To find the exact vertical direction (a line pointing at the precise centre of the Earth’s mass) the Observatory’s astronomers first found the exact horizontal direction (at 90° to the vertical) by looking at the surface of a pool of mercury in a basin.

Pointing at the stars Andres Rueda/Wikimedia Commons, CC BY

This method, however, assumed that the Earth’s gravitational force that created the horizontal surface on the mercury was both uniform and straight down. But because the Earth is not perfectly round and local gravitational forces vary with terrain, the surface of the mercury at Greenwich was not precisely horizontal relative to the centre of the Earth’s mass. As a result, the vertical line to the stars and therefore the meridian line on the ground were slightly skewed.

Today, we have the significant advantage of access to the satellite-based Global Positioning System (GPS), which does not rely on the Earth’s varying gravitational force and uses a more accurate method to calculate the centre of the planet’s mass. This has enabled scientists to determine the true vertical direction and in doing so produced a new meridian slightly to the east of the old one. Because the Earth isn’t a perfect sphere, it was impossible to simply move the new line over and maintain an accurate coordinate system.

Does it matter?

So what are the implications of this apparent inaccuracy, particularly given that it is the location from where every place on Earth is measured and from which all clocks are ultimately set? Fortunately, the answer is none, really.

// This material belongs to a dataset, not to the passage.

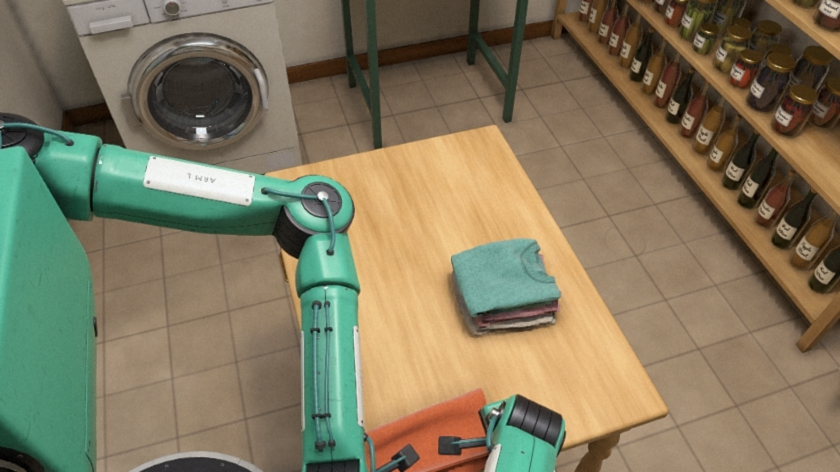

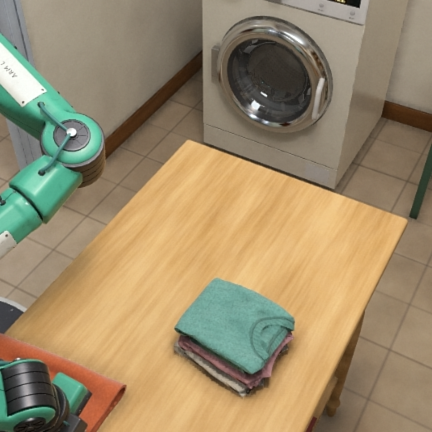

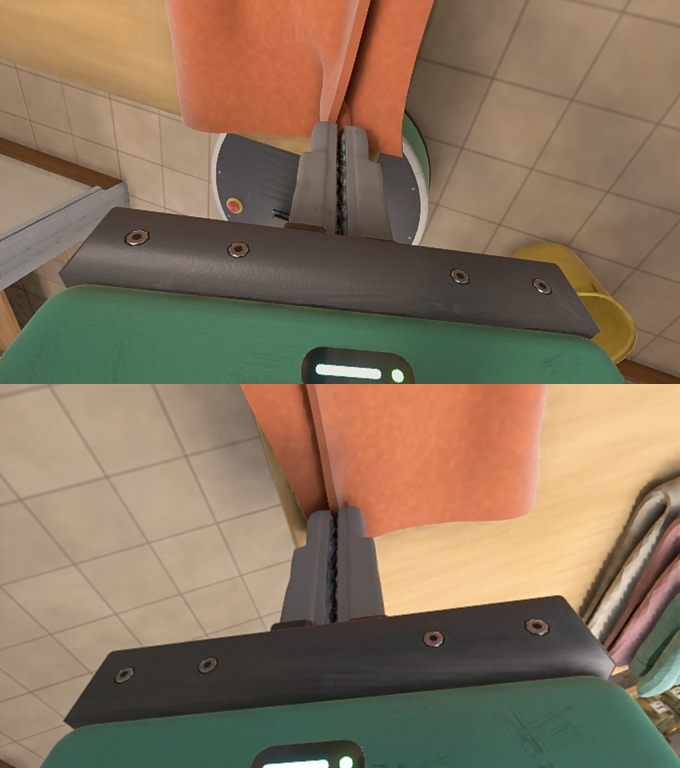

We must remember that the position of the Prime Meridian is actually rather arbitrary and could theoretically be located anywhere. Its location through Greenwich was agreed at the International Meridian Conference of 1884 because it was the most popular candidate. Before this point, roughly ten other prime meridians were also in use, including ones through various other cities including Paris and Cadiz.

Because all important scientific measurements are today made using GPS and not the original location of the Greenwich Meridian, the impact of the error is actually minimal. Arguably, the main issues are confined to the Royal Observatory itself and how it plans to address the issue at the tourist site. There is certainly an argument for a new marker at the “true” Prime Meridian 102m to the east (although being set in one of London’s heavily regulated Royal Parks might make this somewhat problematic).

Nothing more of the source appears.